When spouses get divorced, it’s typical for it to affect them emotionally and even physically. After all, divorce is known for being one of the hardest things an adult will every go through, second only to the death of a loved on. Even if it’s meant to be and for the best, divorce can lead to anxiety, depression, overeating, loss of appetite, insomnia, and other unpleasant emotions that usually subside with time.
If you’re getting a divorce, you’re probably going through some things yourself. Even if you’ve been fantasizing about the divorce for years, maybe you have to sell the house that you renovated by yourself, or maybe you’re going to see your children a lot less, or maybe you’re going to lose some friends over the split.

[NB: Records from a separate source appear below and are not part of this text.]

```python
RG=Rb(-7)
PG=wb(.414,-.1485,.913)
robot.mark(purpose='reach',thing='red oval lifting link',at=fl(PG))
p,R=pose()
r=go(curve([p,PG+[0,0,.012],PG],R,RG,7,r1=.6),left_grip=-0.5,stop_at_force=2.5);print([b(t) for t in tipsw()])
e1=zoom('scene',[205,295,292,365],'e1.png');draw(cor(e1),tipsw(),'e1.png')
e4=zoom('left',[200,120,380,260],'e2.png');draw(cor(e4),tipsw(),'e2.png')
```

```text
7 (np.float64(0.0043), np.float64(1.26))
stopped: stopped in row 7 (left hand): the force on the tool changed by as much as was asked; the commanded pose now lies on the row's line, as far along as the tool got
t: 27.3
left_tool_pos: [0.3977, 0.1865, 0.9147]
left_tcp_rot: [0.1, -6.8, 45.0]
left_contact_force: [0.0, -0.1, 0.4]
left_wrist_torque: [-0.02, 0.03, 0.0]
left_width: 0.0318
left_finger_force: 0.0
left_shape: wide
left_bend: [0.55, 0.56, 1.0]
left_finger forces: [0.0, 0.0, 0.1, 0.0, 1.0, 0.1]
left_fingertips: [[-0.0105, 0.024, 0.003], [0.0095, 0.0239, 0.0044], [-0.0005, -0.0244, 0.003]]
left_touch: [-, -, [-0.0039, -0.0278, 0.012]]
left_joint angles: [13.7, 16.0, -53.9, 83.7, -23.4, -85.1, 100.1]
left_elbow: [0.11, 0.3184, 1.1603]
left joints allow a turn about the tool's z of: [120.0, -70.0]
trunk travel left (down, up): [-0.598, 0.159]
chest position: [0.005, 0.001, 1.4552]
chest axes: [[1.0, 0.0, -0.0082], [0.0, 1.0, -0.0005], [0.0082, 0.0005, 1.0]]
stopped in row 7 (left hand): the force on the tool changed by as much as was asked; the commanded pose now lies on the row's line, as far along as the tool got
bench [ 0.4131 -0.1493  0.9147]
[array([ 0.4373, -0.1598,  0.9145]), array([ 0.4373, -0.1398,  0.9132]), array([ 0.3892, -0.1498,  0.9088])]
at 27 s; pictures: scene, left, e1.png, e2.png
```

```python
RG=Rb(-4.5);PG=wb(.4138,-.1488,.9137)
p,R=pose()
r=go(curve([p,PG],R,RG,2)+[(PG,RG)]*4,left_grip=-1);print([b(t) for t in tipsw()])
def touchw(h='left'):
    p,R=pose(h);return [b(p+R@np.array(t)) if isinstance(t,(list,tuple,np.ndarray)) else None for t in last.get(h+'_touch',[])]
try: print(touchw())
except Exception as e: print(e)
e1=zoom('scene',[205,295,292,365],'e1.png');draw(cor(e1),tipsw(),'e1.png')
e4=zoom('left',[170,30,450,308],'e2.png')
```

Perhaps the idea of drafting new estate planning documents, splitting your 401k, moving to a smaller place, dividing the furniture, canceling the joint credit cards, refinancing the joint auto loans, and deciding who gets the family dog is all too overwhelming. Understandable. But if you have children with your spouse, you have added stress that’s for sure.
Your Kids May Be Hurting Too
Divorce is hard, so it’s no reason why parents can get so wrapped up in their divorce that they forget that it’s affecting their children too. While infants and toddlers may not even have a clue what’s going on, that’s not the case for children ages three and up, possibly younger. If your children are in elementary school, then they’ll definitely be aware of what’s going on, though each child handles divorce differently.
How your child handles your divorce will depend on a variety of factors. For example, is your child close to the other parent? For example, if you’re a stay-at-home mother and your husband is always on the road for work, your child may not notice when he moves out.
On the other hand, if your husband has dinner with the family every night and puts your child to bed and suddenly he moves out, your child may definitely miss his presence and their daily routines.
Do you and your spouse argue all the time? If so, your child may hate all the fighting and they may even be begging you to get a divorce, especially if your child is older or if your spouse is emotionally or physically abusive. There are definitely situations where a child wants their parent to get a divorce. In these cases, the child may fully support the breakup and they may be happier and more emotionally stable once the parents split up and there is peace in the home.
Minimizing the Effects of Divorce on Kids
Each year, more than one million children in the United States witness their parents go through a divorce. Naturally, divorcing parents are concerned about their children’s welfare during this stressful time. Some parents are so worried about the ill effects of divorce on children that they choose to stay in unhappy marriages to spare their children from the trauma of divorce.
If your marriage is broken beyond repair, you have hope. Research has proven time and again that high levels of parental conflict during and after a divorce is associated with children having a harder time dealing with their parents’ divorce.
“Even though children of divorce generally do well, a number of factors can reduce the problems they might experience. Children fare better if parents can limit conflict associated with the divorce process or minimize the child's exposure to it,” according to an article in Scientific American.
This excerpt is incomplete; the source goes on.